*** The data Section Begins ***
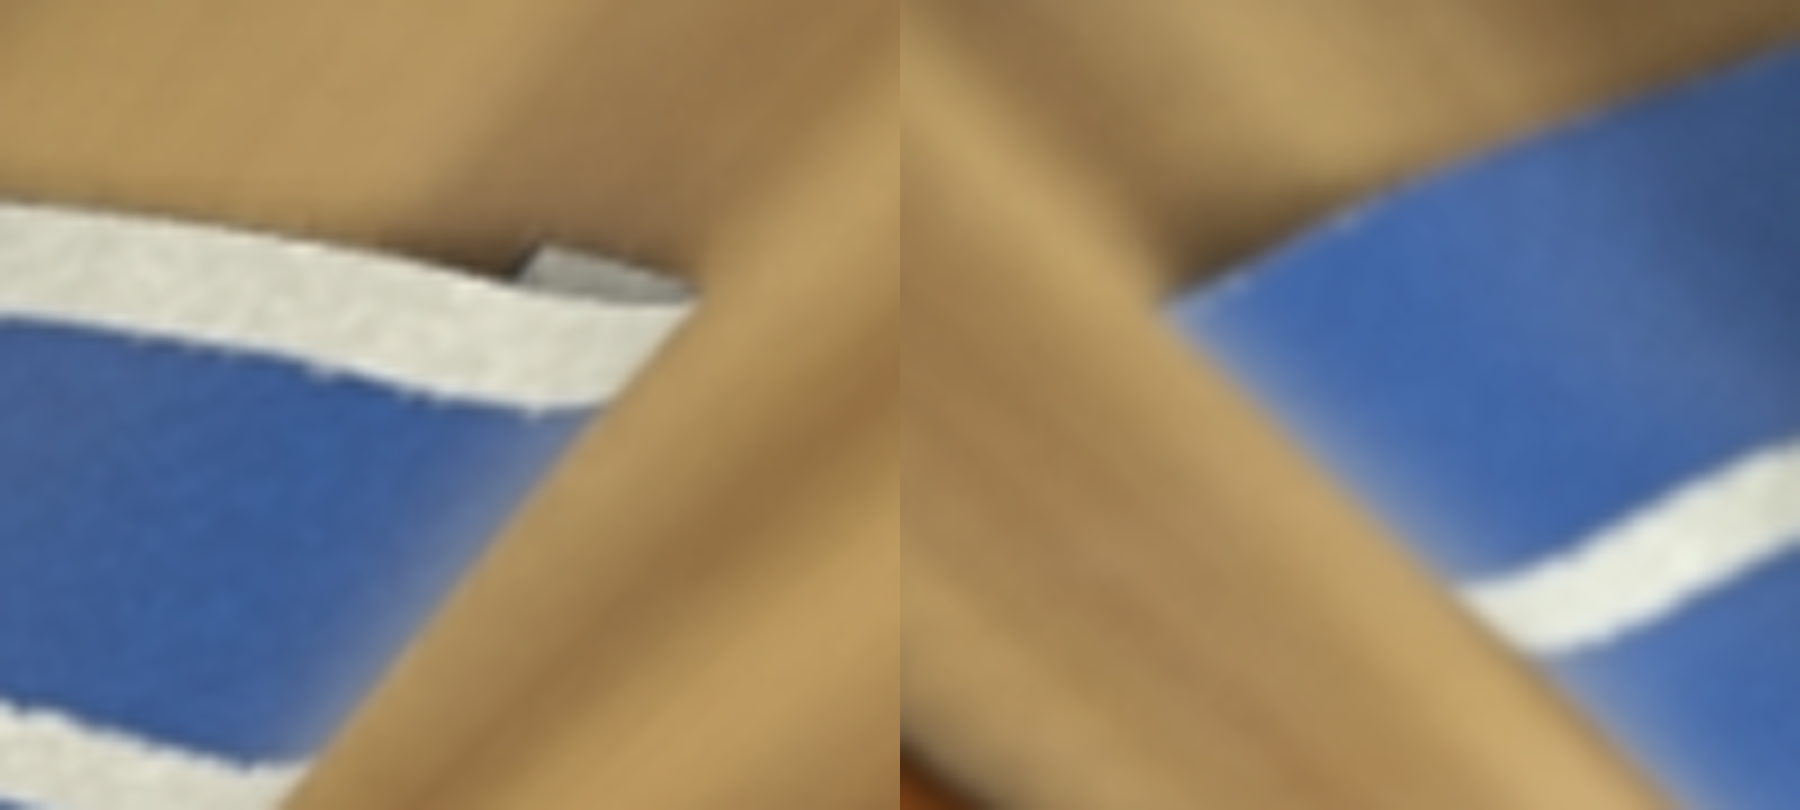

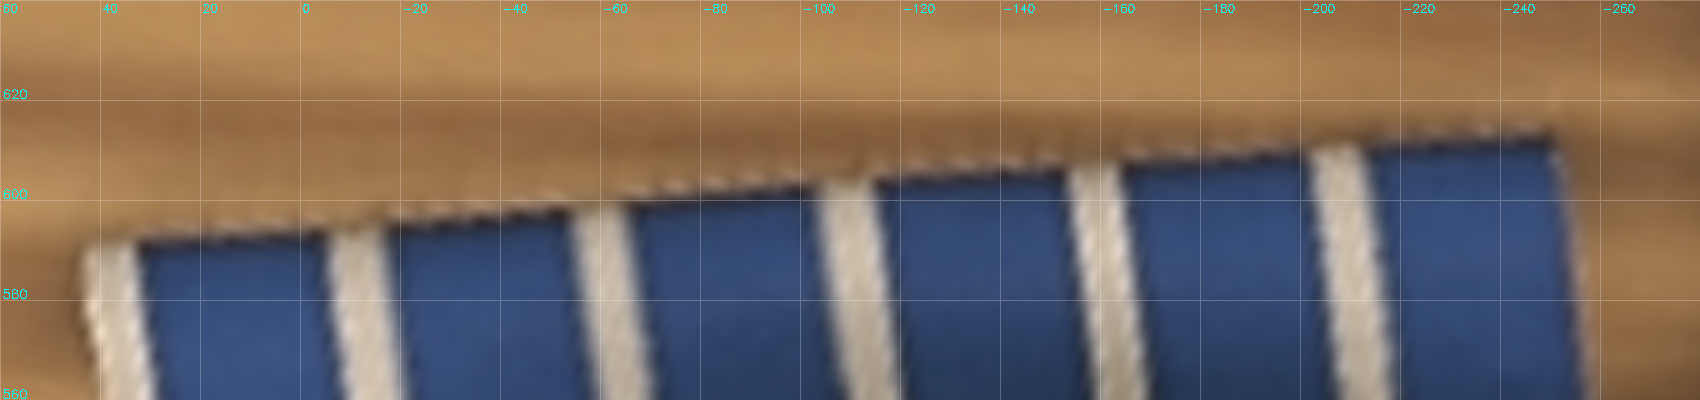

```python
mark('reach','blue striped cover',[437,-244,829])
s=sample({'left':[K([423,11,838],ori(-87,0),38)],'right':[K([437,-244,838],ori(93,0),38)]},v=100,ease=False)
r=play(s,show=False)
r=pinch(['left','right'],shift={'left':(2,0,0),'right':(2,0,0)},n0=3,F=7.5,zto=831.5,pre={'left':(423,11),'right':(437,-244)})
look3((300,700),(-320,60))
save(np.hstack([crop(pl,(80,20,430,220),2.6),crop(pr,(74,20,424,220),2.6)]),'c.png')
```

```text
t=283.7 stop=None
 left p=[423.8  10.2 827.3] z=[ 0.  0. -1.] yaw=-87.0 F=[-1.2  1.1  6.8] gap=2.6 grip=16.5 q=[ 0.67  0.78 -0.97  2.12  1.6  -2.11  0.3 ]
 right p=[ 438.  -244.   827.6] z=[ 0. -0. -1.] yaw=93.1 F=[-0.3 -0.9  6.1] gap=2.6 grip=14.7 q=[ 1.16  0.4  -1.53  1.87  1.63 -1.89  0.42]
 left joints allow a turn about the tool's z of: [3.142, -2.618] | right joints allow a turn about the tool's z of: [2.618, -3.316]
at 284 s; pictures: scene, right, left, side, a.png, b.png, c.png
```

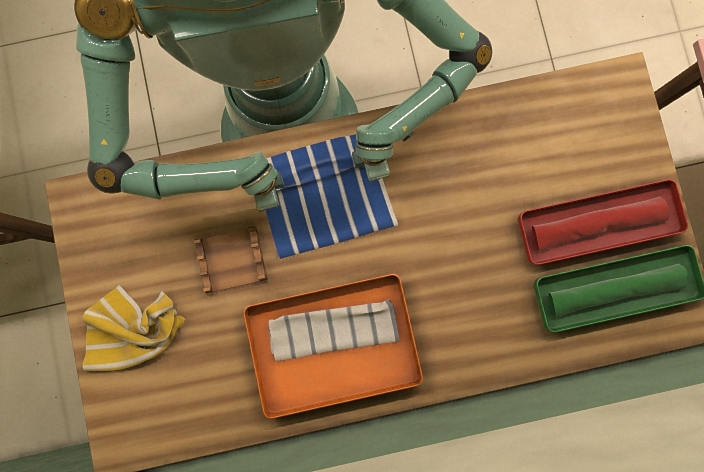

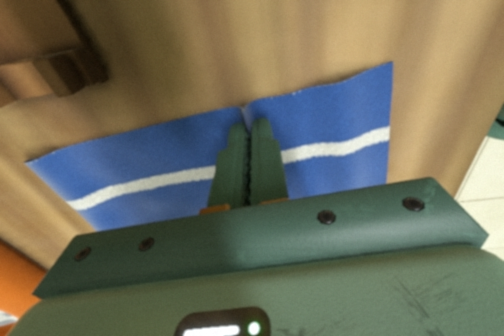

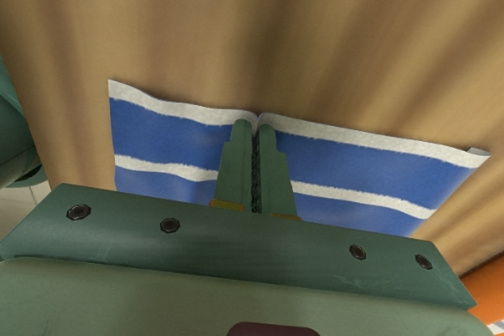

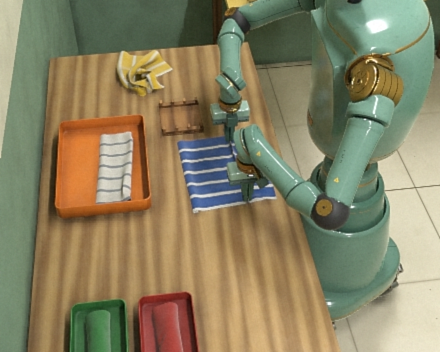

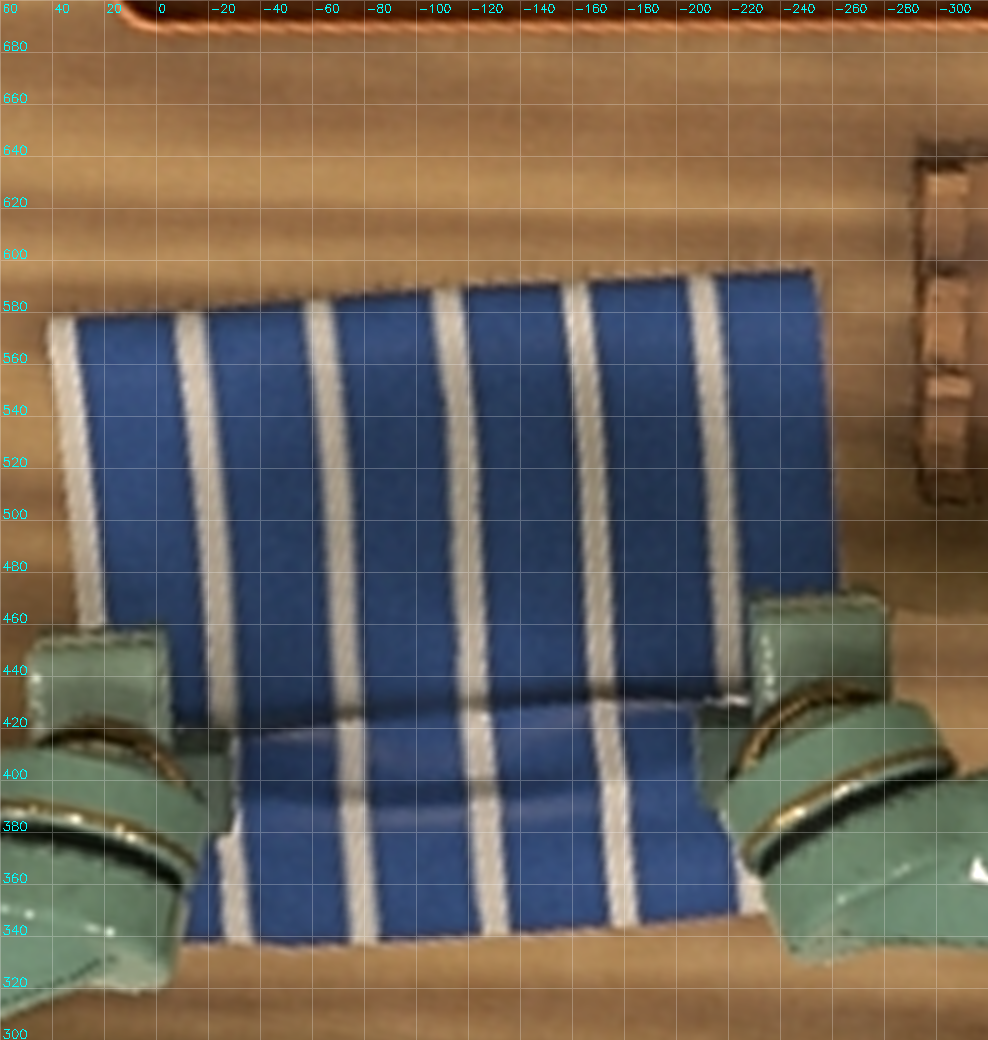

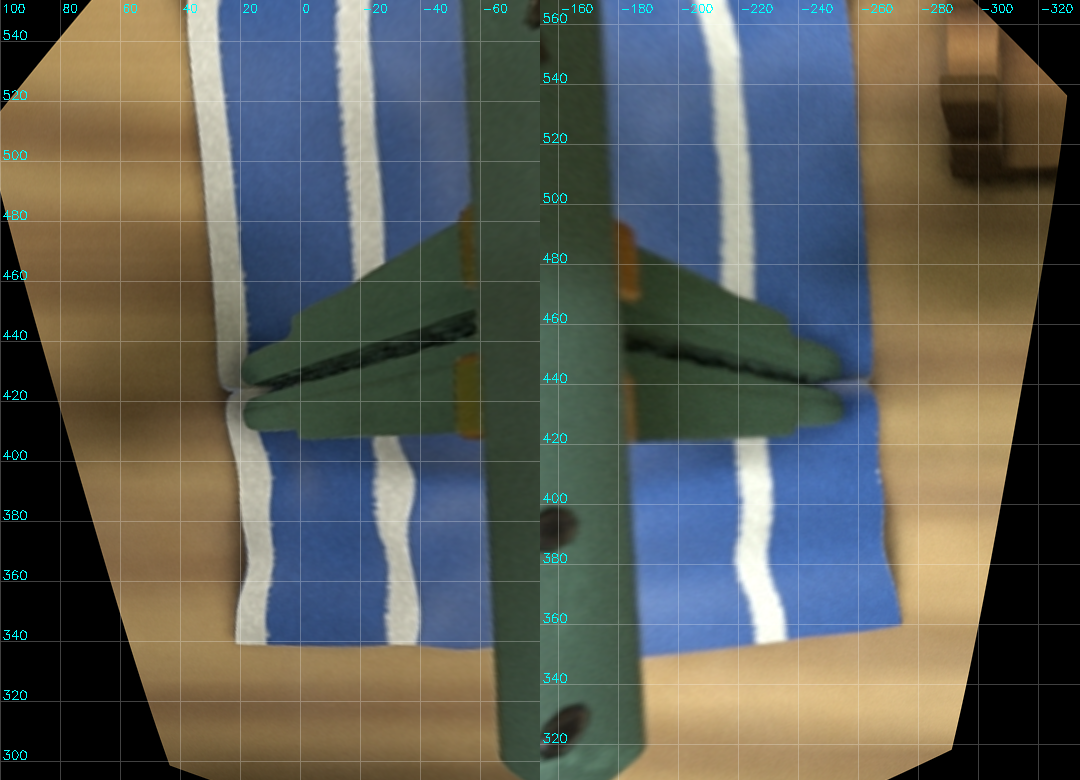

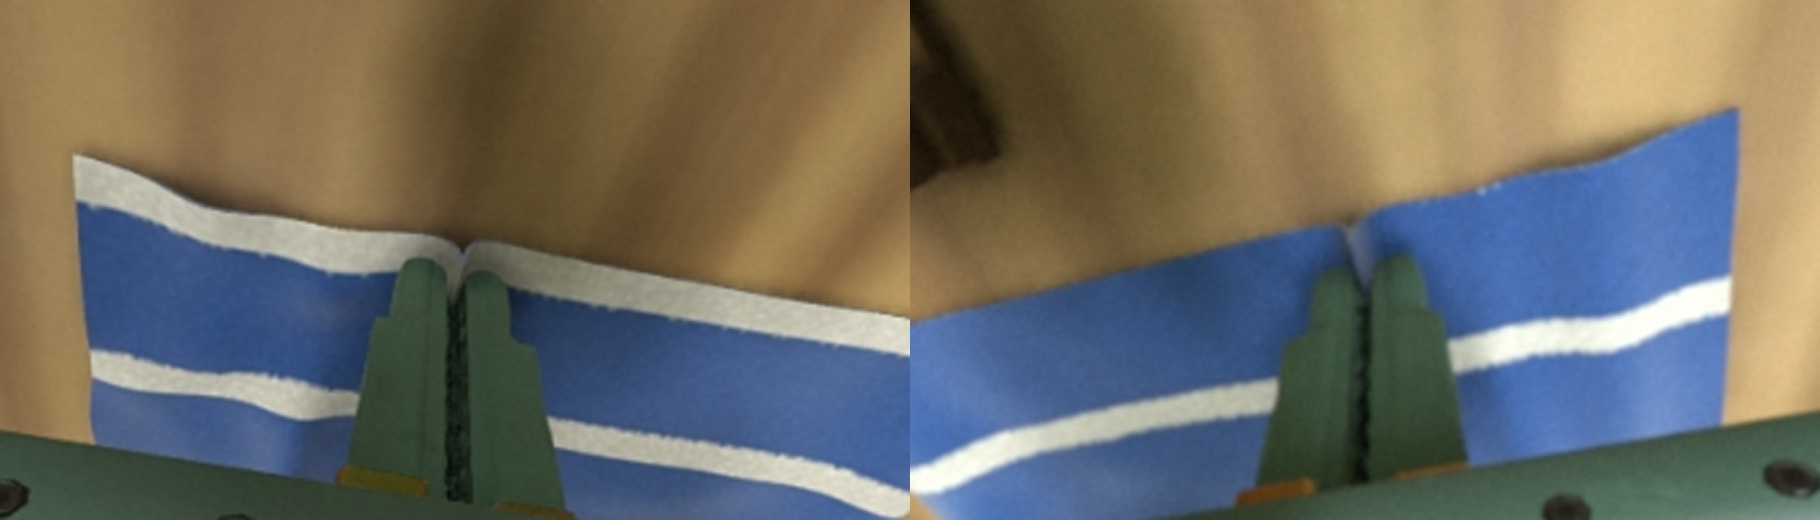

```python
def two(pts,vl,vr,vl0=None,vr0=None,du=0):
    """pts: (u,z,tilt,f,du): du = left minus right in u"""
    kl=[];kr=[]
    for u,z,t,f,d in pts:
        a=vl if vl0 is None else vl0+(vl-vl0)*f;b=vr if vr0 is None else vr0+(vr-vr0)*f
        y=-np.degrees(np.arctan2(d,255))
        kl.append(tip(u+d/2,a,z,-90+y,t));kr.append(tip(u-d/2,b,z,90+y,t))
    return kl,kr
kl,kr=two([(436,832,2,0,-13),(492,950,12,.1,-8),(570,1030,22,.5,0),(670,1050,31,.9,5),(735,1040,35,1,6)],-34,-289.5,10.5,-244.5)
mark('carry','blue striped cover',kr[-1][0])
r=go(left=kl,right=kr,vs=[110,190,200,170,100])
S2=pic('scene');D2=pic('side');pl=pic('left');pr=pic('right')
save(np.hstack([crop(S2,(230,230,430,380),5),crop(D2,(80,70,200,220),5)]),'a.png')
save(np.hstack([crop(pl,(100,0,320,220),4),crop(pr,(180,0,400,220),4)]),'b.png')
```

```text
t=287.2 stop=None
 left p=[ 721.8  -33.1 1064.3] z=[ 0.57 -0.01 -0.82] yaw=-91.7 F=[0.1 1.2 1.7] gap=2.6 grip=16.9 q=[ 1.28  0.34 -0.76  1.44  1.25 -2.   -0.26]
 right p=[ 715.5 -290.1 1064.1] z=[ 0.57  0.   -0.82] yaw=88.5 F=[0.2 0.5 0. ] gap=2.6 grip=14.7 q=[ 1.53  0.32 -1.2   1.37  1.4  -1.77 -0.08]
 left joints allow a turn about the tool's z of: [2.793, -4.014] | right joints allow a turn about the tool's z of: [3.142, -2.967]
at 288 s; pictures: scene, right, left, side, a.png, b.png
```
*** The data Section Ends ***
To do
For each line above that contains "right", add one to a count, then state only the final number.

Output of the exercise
11